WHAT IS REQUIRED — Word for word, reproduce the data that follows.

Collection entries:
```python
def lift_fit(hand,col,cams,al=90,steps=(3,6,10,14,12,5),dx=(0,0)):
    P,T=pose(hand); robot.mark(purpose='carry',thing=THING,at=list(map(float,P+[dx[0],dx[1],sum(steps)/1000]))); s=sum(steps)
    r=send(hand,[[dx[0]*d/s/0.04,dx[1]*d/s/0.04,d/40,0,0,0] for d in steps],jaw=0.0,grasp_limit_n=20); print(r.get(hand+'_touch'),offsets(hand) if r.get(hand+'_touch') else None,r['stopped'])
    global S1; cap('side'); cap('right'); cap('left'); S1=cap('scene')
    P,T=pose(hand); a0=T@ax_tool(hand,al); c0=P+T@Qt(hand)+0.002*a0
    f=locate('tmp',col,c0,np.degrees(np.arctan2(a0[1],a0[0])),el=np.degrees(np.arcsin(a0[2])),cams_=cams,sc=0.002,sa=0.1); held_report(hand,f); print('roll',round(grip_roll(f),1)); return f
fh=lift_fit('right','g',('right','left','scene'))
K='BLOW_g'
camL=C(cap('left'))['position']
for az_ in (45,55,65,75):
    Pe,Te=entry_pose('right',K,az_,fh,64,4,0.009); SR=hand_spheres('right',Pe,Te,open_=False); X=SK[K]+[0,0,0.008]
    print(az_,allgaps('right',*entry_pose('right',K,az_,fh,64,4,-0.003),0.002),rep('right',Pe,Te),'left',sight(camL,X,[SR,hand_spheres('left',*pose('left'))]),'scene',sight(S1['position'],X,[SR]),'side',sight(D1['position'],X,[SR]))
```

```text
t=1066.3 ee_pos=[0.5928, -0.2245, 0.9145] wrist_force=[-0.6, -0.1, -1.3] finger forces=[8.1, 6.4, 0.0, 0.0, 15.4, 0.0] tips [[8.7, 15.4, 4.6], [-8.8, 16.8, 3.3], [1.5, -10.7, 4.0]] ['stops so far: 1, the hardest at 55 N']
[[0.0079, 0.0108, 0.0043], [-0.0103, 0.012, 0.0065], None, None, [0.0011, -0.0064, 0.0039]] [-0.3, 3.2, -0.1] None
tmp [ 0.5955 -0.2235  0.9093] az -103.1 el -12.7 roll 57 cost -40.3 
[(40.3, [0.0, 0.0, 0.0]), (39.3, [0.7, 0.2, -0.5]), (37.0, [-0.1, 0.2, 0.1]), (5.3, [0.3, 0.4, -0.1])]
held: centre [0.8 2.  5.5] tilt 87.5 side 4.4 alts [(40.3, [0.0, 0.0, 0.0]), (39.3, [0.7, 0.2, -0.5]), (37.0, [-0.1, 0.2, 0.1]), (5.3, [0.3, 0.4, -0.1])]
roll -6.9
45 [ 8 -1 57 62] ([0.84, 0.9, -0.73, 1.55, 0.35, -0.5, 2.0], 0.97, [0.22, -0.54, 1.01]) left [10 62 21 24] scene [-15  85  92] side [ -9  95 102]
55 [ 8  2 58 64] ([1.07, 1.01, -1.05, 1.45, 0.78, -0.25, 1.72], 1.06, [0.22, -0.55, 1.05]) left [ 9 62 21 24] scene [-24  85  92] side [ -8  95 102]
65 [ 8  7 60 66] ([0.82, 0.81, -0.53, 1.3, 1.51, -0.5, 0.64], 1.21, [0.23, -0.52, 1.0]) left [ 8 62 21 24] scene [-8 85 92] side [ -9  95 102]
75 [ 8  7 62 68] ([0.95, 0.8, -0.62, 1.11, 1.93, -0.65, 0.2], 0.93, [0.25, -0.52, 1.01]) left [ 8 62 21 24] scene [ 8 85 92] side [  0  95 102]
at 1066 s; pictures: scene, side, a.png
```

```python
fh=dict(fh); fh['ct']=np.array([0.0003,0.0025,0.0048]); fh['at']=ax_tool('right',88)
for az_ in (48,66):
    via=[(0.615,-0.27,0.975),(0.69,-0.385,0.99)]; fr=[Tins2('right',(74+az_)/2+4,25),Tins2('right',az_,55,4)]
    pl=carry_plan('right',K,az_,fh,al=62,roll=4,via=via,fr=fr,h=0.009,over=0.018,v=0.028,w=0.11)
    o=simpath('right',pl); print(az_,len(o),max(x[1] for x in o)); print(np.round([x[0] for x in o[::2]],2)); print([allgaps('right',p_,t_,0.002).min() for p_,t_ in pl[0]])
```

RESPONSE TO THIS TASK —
```python
def lift_fit(hand,col,cams,al=90,steps=(3,6,10,14,12,5),dx=(0,0)):
    P,T=pose(hand); robot.mark(purpose='carry',thing=THING,at=list(map(float,P+[dx[0],dx[1],sum(steps)/1000]))); s=sum(steps)
    r=send(hand,[[dx[0]*d/s/0.04,dx[1]*d/s/0.04,d/40,0,0,0] for d in steps],jaw=0.0,grasp_limit_n=20); print(r.get(hand+'_touch'),offsets(hand) if r.get(hand+'_touch') else None,r['stopped'])
    global S1; cap('side'); cap('right'); cap('left'); S1=cap('scene')
    P,T=pose(hand); a0=T@ax_tool(hand,al); c0=P+T@Qt(hand)+0.002*a0
    f=locate('tmp',col,c0,np.degrees(np.arctan2(a0[1],a0[0])),el=np.degrees(np.arcsin(a0[2])),cams_=cams,sc=0.002,sa=0.1); held_report(hand,f); print('roll',round(grip_roll(f),1)); return f
fh=lift_fit('right','g',('right','left','scene'))
K='BLOW_g'
camL=C(cap('left'))['position']
for az_ in (45,55,65,75):
    Pe,Te=entry_pose('right',K,az_,fh,64,4,0.009); SR=hand_spheres('right',Pe,Te,open_=False); X=SK[K]+[0,0,0.008]
    print(az_,allgaps('right',*entry_pose('right',K,az_,fh,64,4,-0.003),0.002),rep('right',Pe,Te),'left',sight(camL,X,[SR,hand_spheres('left',*pose('left'))]),'scene',sight(S1['position'],X,[SR]),'side',sight(D1['position'],X,[SR]))
```

```text
t=1066.3 ee_pos=[0.5928, -0.2245, 0.9145] wrist_force=[-0.6, -0.1, -1.3] finger forces=[8.1, 6.4, 0.0, 0.0, 15.4, 0.0] tips [[8.7, 15.4, 4.6], [-8.8, 16.8, 3.3], [1.5, -10.7, 4.0]] ['stops so far: 1, the hardest at 55 N']
[[0.0079, 0.0108, 0.0043], [-0.0103, 0.012, 0.0065], None, None, [0.0011, -0.0064, 0.0039]] [-0.3, 3.2, -0.1] None
tmp [ 0.5955 -0.2235  0.9093] az -103.1 el -12.7 roll 57 cost -40.3 
[(40.3, [0.0, 0.0, 0.0]), (39.3, [0.7, 0.2, -0.5]), (37.0, [-0.1, 0.2, 0.1]), (5.3, [0.3, 0.4, -0.1])]
held: centre [0.8 2.  5.5] tilt 87.5 side 4.4 alts [(40.3, [0.0, 0.0, 0.0]), (39.3, [0.7, 0.2, -0.5]), (37.0, [-0.1, 0.2, 0.1]), (5.3, [0.3, 0.4, -0.1])]
roll -6.9
45 [ 8 -1 57 62] ([0.84, 0.9, -0.73, 1.55, 0.35, -0.5, 2.0], 0.97, [0.22, -0.54, 1.01]) left [10 62 21 24] scene [-15  85  92] side [ -9  95 102]
55 [ 8  2 58 64] ([1.07, 1.01, -1.05, 1.45, 0.78, -0.25, 1.72], 1.06, [0.22, -0.55, 1.05]) left [ 9 62 21 24] scene [-24  85  92] side [ -8  95 102]
65 [ 8  7 60 66] ([0.82, 0.81, -0.53, 1.3, 1.51, -0.5, 0.64], 1.21, [0.23, -0.52, 1.0]) left [ 8 62 21 24] scene [-8 85 92] side [ -9  95 102]
75 [ 8  7 62 68] ([0.95, 0.8, -0.62, 1.11, 1.93, -0.65, 0.2], 0.93, [0.25, -0.52, 1.01]) left [ 8 62 21 24] scene [ 8 85 92] side [  0  95 102]
at 1066 s; pictures: scene, side, a.png
```

```python
fh=dict(fh); fh['ct']=np.array([0.0003,0.0025,0.0048]); fh['at']=ax_tool('right',88)
for az_ in (48,66):
    via=[(0.615,-0.27,0.975),(0.69,-0.385,0.99)]; fr=[Tins2('right',(74+az_)/2+4,25),Tins2('right',az_,55,4)]
    pl=carry_plan('right',K,az_,fh,al=62,roll=4,via=via,fr=fr,h=0.009,over=0.018,v=0.028,w=0.11)
    o=simpath('right',pl); print(az_,len(o),max(x[1] for x in o)); print(np.round([x[0] for x in o[::2]],2)); print([allgaps('right',p_,t_,0.002).min() for p_,t_ in pl[0]])
```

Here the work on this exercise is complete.